With an MD and PhD from Harvard and a teaching position at Brigham and Women's Hospital in Boston, Paul Farmer states that what he wants in life is to be a country doctor. What he is, though, is a doctor to countries: poor countries around the globe such as Haiti, Peru, Russia, and Rwanda, where the citizens have major health problems and little access to care. Here, French adapts Kidder's adult examination of Farmer (first published ten years ago), leaving the ethnographic journalistic approach intact and allowing Kidder's personal interpretations about the man to surface. He retains many of Farmer's own observations about the "O for the P" (or options for the poor) and narrations about Haiti that represent Farmer's views on the political, social, and medical situations in a country he loves. What has been cut is much of the science behind Farmer's infectious disease research, although French does retain a basic overview that leads to an understanding of MDR (multi-drug-resistant) TB and the way, before Farmer's intervention, such illnesses were misreported and ineffectually treated by the World Health Organization. Without making Farmer a saint (and for such a dedicated and driven individual, that's not easy), French's adaptation gives young readers a thoughtful examination of a complex man operating in a complex world. An author's note updates Farmer and his team's activities over the past decade. betty carter (c) Copyright 2013. The Horn Book, Inc., a wholly owned subsidiary of Media Source, Inc. No redistribution permitted.
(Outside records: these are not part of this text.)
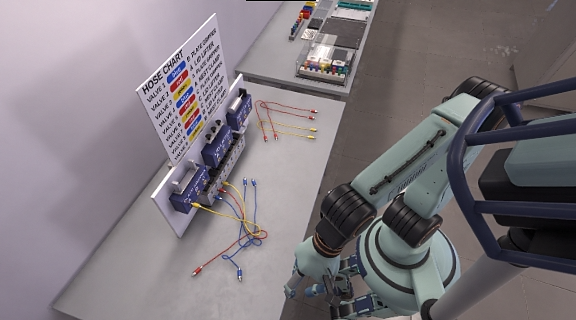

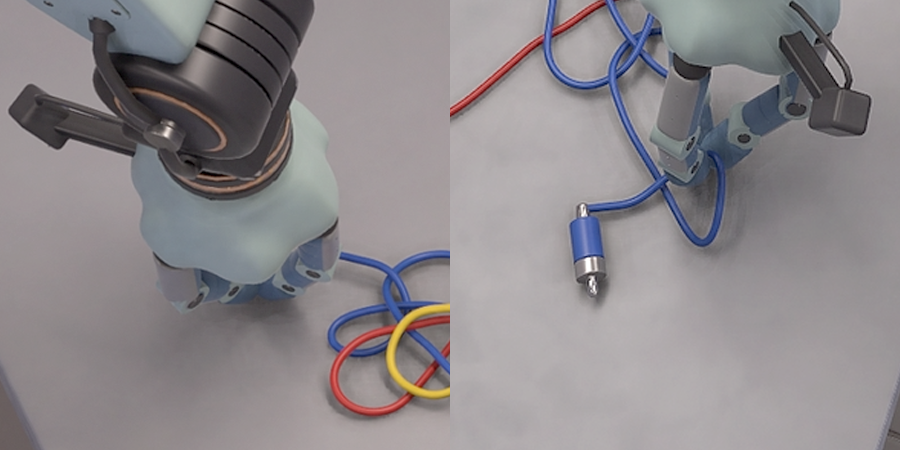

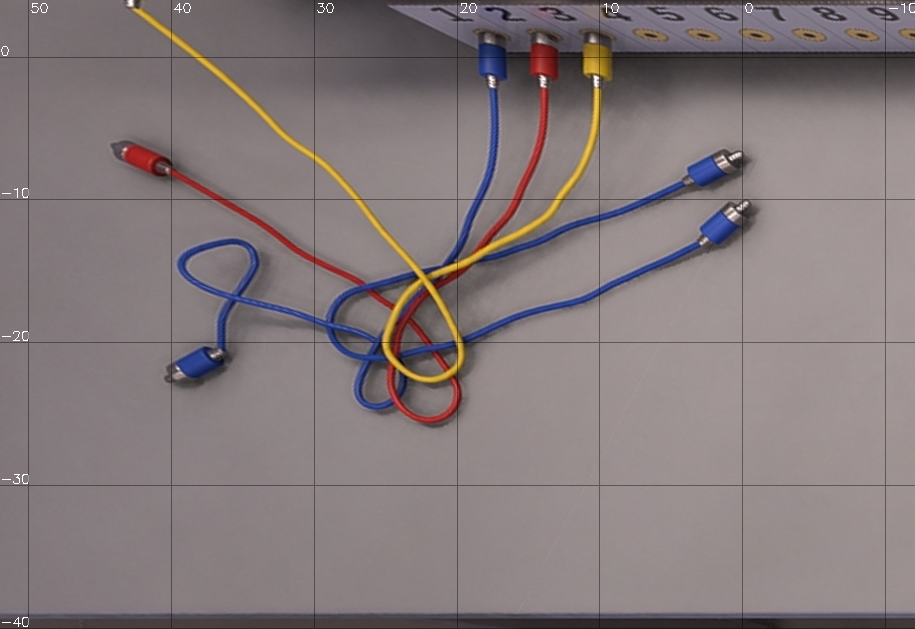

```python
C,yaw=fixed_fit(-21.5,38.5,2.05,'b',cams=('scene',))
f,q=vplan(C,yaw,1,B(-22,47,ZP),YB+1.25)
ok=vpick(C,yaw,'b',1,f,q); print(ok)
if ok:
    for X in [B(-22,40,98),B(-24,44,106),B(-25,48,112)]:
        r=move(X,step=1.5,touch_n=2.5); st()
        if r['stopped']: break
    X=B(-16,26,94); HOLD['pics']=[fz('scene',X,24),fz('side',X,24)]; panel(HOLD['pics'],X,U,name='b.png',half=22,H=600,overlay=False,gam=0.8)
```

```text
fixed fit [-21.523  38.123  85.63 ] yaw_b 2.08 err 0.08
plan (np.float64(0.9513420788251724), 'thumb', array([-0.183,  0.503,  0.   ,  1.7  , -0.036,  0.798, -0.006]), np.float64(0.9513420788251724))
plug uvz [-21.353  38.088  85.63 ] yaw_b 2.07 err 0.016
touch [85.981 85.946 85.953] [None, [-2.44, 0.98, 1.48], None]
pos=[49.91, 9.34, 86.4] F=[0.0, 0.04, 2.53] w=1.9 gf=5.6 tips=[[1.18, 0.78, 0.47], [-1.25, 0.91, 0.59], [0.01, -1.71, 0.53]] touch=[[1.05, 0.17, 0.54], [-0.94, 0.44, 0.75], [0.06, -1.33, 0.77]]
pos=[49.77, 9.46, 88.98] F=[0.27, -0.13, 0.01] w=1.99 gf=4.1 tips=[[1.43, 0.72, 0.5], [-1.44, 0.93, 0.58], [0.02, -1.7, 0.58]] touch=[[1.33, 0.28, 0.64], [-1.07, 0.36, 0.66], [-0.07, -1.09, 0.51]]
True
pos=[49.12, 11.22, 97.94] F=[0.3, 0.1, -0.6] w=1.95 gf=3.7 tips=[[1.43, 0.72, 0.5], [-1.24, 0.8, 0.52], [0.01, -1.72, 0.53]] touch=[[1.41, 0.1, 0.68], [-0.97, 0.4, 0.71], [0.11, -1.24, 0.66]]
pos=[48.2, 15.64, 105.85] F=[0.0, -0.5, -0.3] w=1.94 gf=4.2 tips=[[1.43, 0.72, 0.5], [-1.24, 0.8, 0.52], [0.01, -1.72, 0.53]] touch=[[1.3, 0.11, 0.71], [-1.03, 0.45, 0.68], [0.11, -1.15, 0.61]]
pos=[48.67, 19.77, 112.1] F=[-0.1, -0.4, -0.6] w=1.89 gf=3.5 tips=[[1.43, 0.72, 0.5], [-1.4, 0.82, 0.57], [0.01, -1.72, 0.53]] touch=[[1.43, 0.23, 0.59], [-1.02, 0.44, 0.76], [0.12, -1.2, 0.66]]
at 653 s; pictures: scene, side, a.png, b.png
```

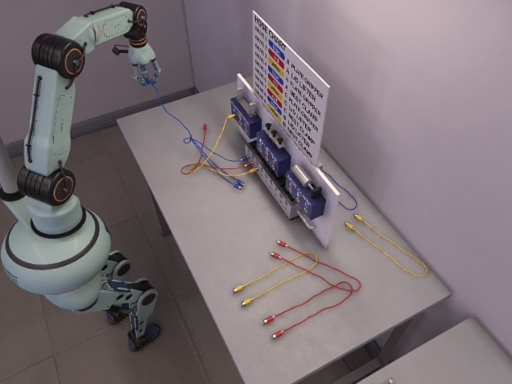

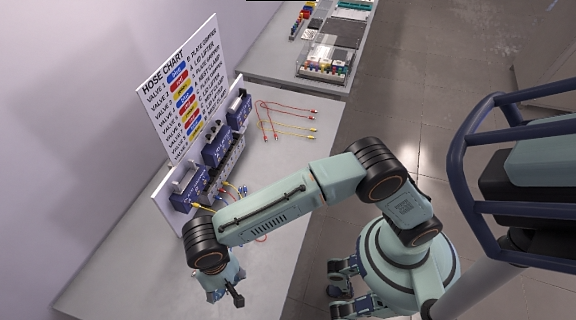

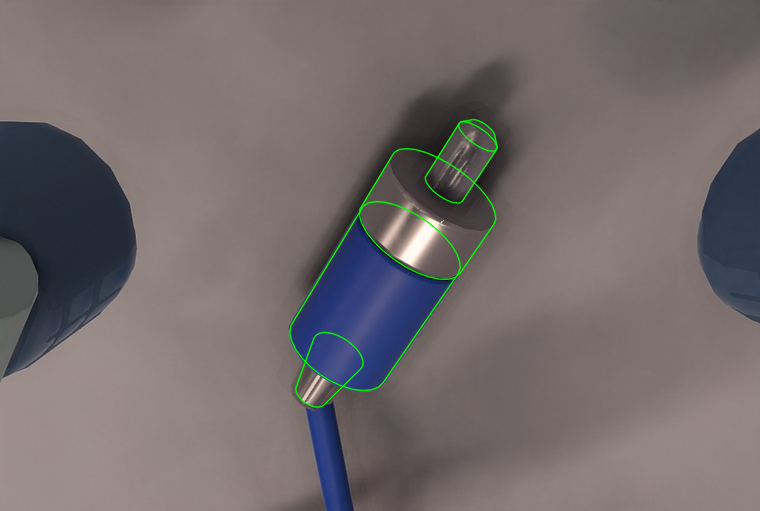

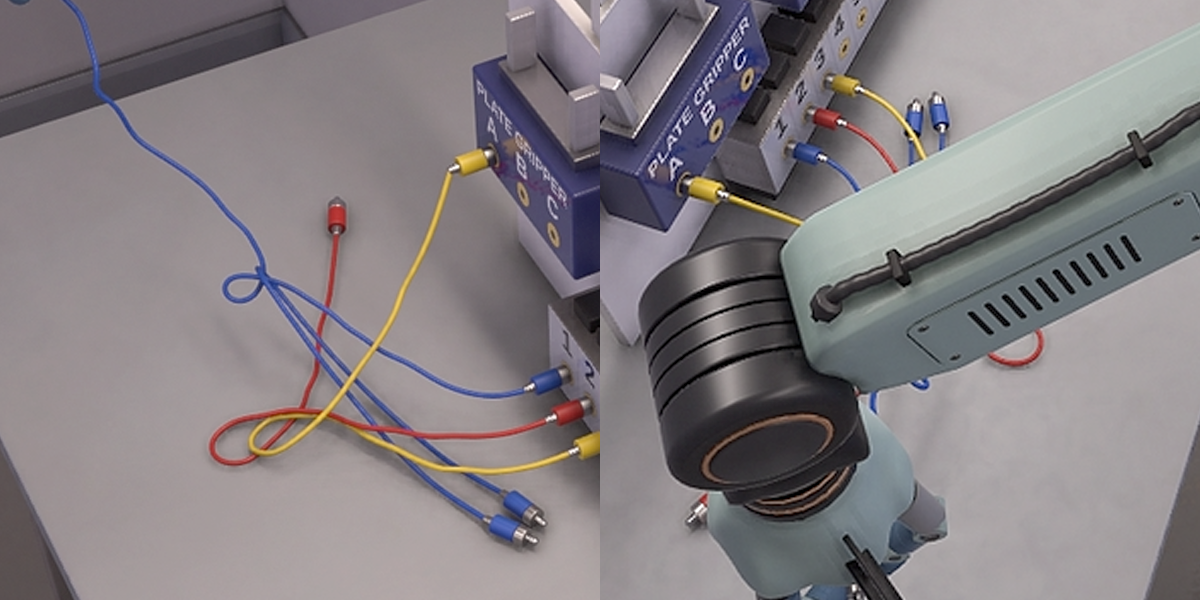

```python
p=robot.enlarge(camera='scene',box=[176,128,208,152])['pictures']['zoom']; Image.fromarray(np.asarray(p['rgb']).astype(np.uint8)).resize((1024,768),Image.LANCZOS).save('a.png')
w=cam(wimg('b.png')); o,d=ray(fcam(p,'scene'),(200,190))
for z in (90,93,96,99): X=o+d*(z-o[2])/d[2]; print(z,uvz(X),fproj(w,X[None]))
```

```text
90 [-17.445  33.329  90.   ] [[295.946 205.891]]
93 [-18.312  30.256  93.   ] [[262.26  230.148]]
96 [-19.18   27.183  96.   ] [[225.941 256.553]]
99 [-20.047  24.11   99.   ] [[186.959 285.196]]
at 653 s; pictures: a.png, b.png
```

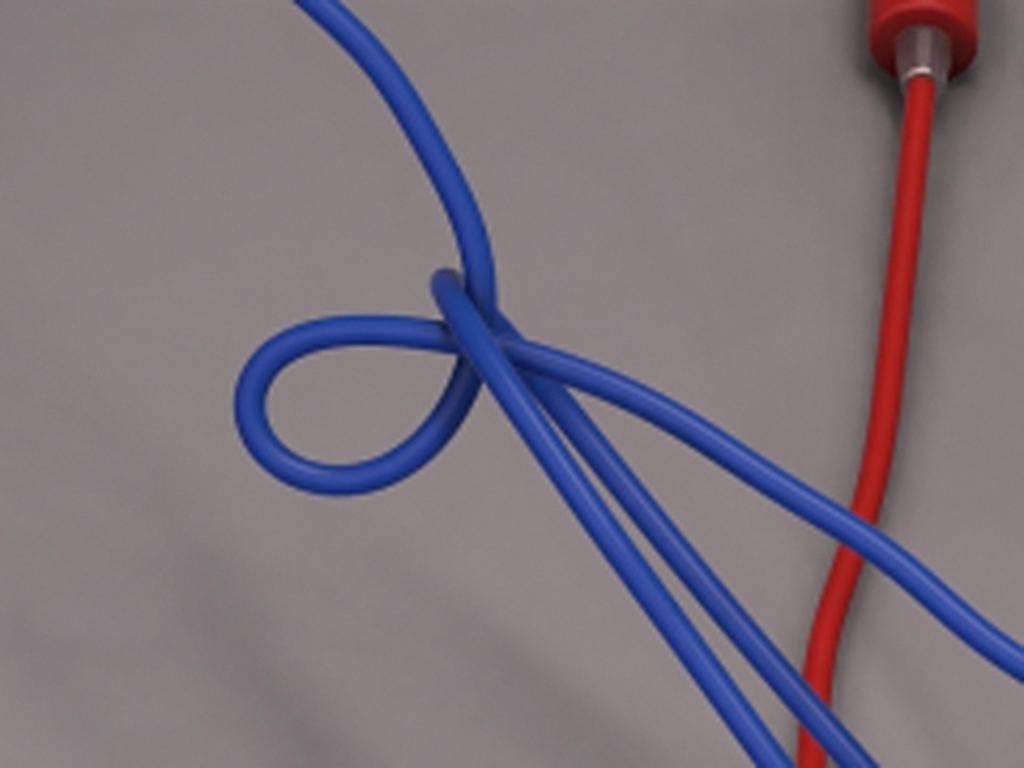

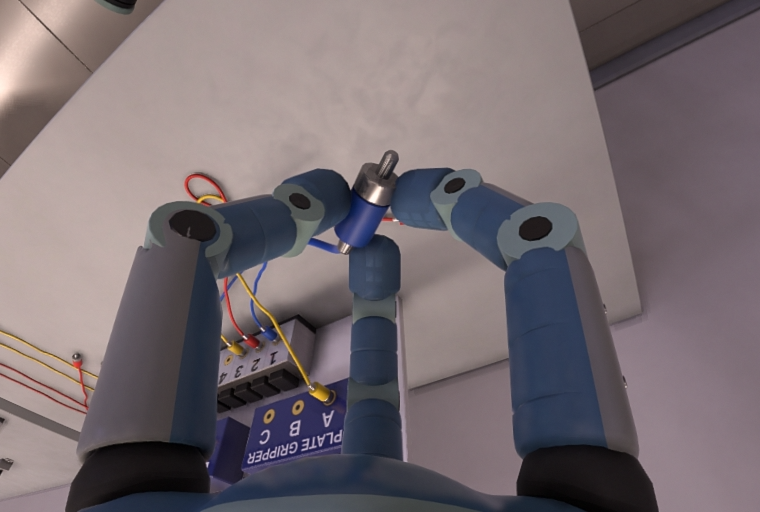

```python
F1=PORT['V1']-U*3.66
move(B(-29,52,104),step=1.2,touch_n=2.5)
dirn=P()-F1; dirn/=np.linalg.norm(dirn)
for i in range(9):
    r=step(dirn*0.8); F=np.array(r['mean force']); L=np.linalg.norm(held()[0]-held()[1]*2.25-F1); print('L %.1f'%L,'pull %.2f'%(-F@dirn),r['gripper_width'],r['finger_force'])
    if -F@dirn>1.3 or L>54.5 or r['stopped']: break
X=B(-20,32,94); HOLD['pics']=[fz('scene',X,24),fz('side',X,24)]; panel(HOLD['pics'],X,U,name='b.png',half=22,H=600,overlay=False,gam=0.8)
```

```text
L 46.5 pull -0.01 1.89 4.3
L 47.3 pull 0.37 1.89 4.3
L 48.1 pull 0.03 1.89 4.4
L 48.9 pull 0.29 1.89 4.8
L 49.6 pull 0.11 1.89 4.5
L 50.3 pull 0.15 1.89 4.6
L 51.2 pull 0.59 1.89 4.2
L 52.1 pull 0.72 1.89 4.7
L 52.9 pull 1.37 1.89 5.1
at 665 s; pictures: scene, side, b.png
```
(c) Copyright The Horn Book, Inc., a wholly owned subsidiary of Media Source, Inc. No redistribution permitted.
Review by Kirkus Book Review

Full-immersion journalist Kidder (Home Town, 1999, etc.) tries valiantly to keep up with a front-line, muddy-and-bloody general in the war against infectious disease in Haiti and elsewhere. The author occasionally confesses to weariness in this gripping account--and why not? Paul Farmer, who has an M.D. and a Ph.D. from Harvard, appears to be almost preternaturally intelligent, productive, energetic, and devoted to his causes. So trotting alongside him up Haitian hills, through international airports and Siberian prisons and Cuban clinics, may be beyond the capacity of a mere mortal. Kidder begins with a swift account of his first meeting with Farmer in Haiti while working on a story about American soldiers, then describes his initial visit to the doctor's clinic, where the journalist felt he'd "encountered a miracle." Employing guile, grit, grins, and gifts from generous donors (especially Boston contractor Tom White), Farmer has created an oasis in Haiti where TB and AIDS meet their Waterloos. The doctor has an astonishing rapport with his patients and often travels by foot for hours over difficult terrain to treat them in their dwellings ("houses" would be far too grand a word). Kidder pauses to fill in Farmer's amazing biography: his childhood in an eccentric family sounds like something from The Mosquito Coast; a love affair with Roald Dahl's daughter ended amicably; his marriage to a Haitian anthropologist produced a daughter whom he sees infrequently thanks to his frenetic schedule. While studying at Duke and Harvard, Kidder writes, Farmer became obsessed with public health issues; even before he'd finished his degrees he was spending much of his time in Haiti establishing the clinic that would give him both immense personal satisfaction and unsurpassed credibility in the medical worlds he hopes to influence. Skilled and graceful exploration of the soul of an astonishing human being. Copyright ©Kirkus Reviews, used with permission.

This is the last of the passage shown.